It is one of the best known and most consumed drinks in Euskal Herria. Its freshness and all the culture and tradition surrounding it have led to this seasonal apple-based drink being appreciated by locals and visitors alike.
Gipuzkoa is the region that has remained most faithful to the custom of growing apple trees and making cider.
At the start of the 20th century, a lot of cider was produced in the province, but after the 1936 war, production decreased and consumption was the lowest in history in 1967.
With the revival of Basque traditions, and especially from the 1980s onwards, cider bars came back into fashion in Gipuzkoa, but without returning to the production levels seen 100 years ago.
Origin of cider in Hernani
Apples and the cider sector have played an important role in the history of Hernani and have had a notable social, economic and cultural influence. Due to the town’s cider-making tradition and the large number of cider bars found there, Hernani is considered to be one of the temples of cider.
We know that cider has been made in Hernani since ancient times, although its precise origin is unknown. The first references to apple trees, apples and cider date back to the 11th century and the oldest known decrees that mention cider date back to 1542. In them, the use of cider to put out fires in Hernani dwellings is controlled. A 17th century document, meanwhile, states that the apple orchards on the Hernani riverbank were so numerous that there was no space to grow other raw materials.
Evolution of cider bars
Before the war, many cider bars were located in the streets of Hernani town centre. Some had their own cider press and others brought the cider from the farmhouses, transporting barrels on carts, placing them in the middle of the street, and from there taking the drink to the barrels inside the cider bar.
From Donostia and neighbouring towns, groups and families would travel to Hernani by tram to enjoy the atmosphere of the cider bars, many with their own casseroles. In the afternoon, after leaving work, it was also common to go to the cider bars with a snack or dinner.
However, although cider was initially the most widely consumed drink, with the fall in wine prices after the Civil War, the rise in cider taxes and the marketing of soft drinks, the town’s cider bars gradually closed their doors and only those in the farmhouses remained.
Some of these farmhouses continued to produce cider for their own consumption and for some gastronomic societies and restaurants in Donostia. Around 1950, the Donostia gastronomic societies started to order bottled cider from the cider bars in Hernani.
Before buying the cider, they would go to the farmhouses to try it, where they were also offered food. Gradually, the decision was made to charge for the food, although some groups took advantage of the opportunity to bring their own food and cook it there. This is how the current cider bar concept began to take shape.
Cider around the world
Although most cider-producing areas have moved their production to industrial and gasified processes, Hernani and Gipuzkoa are not the only places where natural cider is still made.

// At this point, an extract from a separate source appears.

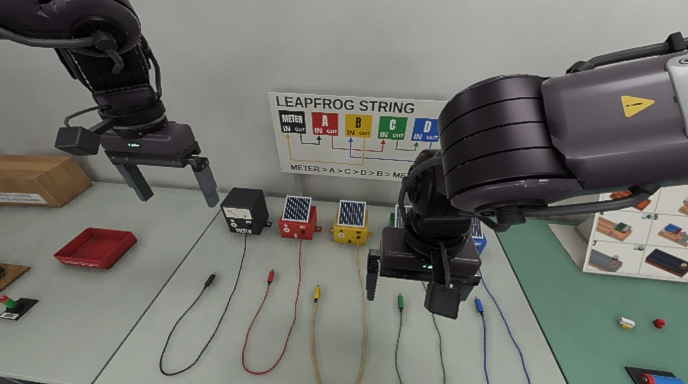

It is also made in Asturias, Brittany, Normandy, Great Britain, the United States and Finland, among others. The process, production and taste of the cider are different in each of these places.
You can get to know these ciders through guided samplings and tastings organised in the municipality by Euskal Sagardoa, among others.
Moreover, if you enjoy trying new flavours, many cider bars in Hernani are starting to produce new products based on cider and other natural elements, such as hops and honey.